Infoblatt 08/2024

125 Jahre elektrisch durch Magdeburg (2)

Irgendwann kurz nach 1900 war dieser Dreiwagenzug der elektrischen Straßenbahn soeben am Endpunkt Herrenkrug angekommen, wobei die sommerlich gekleideten Herrschaften offensichtlich einen erlebnisreichen Nachmittag in Magdeburgs „erster Adresse“ verbringen wollten, verbunden mit einem Spaziergang im Park, Kaffee und Kuchen sowie dem Lauschen der damals üblichen Kaffeehausmusik im Musikpavillion vor dem dortigen Gesellschaftshaus oder Parkrestaurant.

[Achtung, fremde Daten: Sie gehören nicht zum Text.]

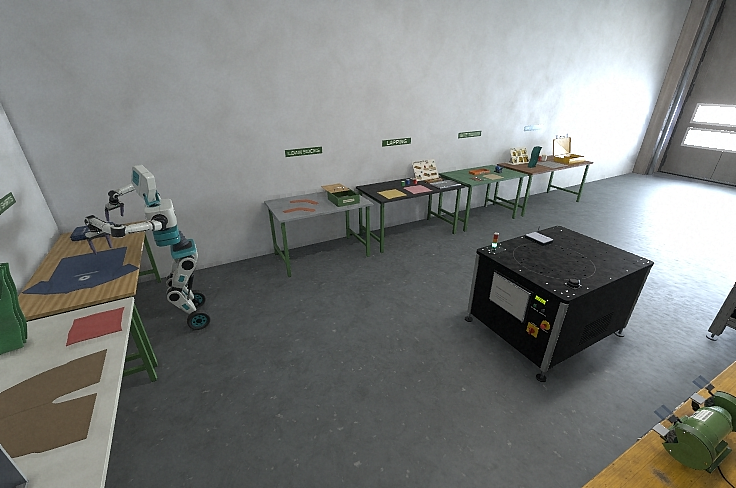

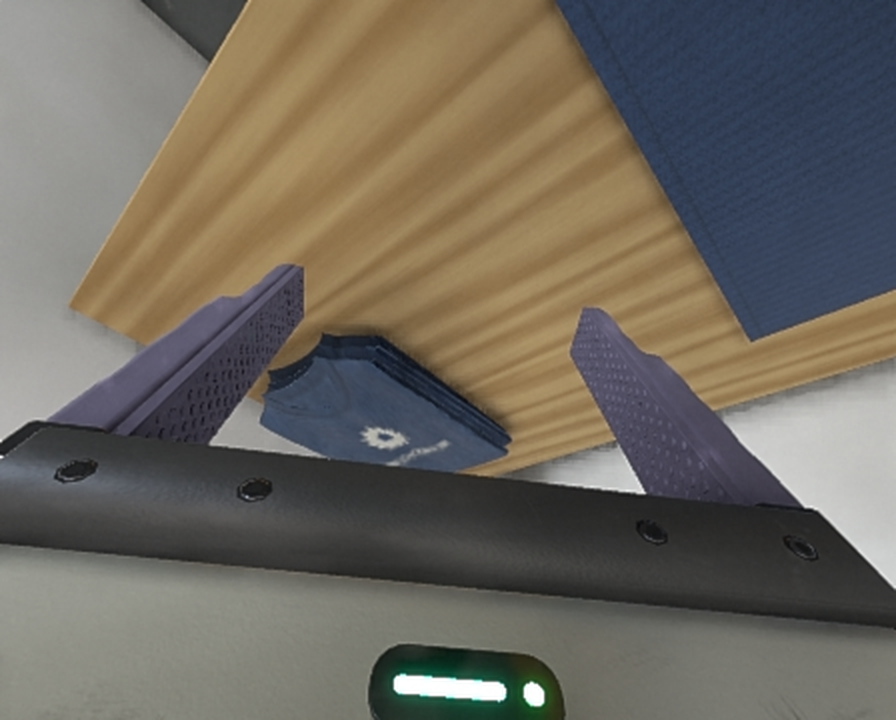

Diese Fotoaufnahme, die Axel Kühling farblich nachbearbeitet und auch im Facebook geteilt hatte, ist sicherlich vielen Straßenbahnfreunden bereits aus div. anderen Publikationen bekannt, wobei man jedoch oft nicht die näheren Details unbedingt im Einzelnen hinterfragt.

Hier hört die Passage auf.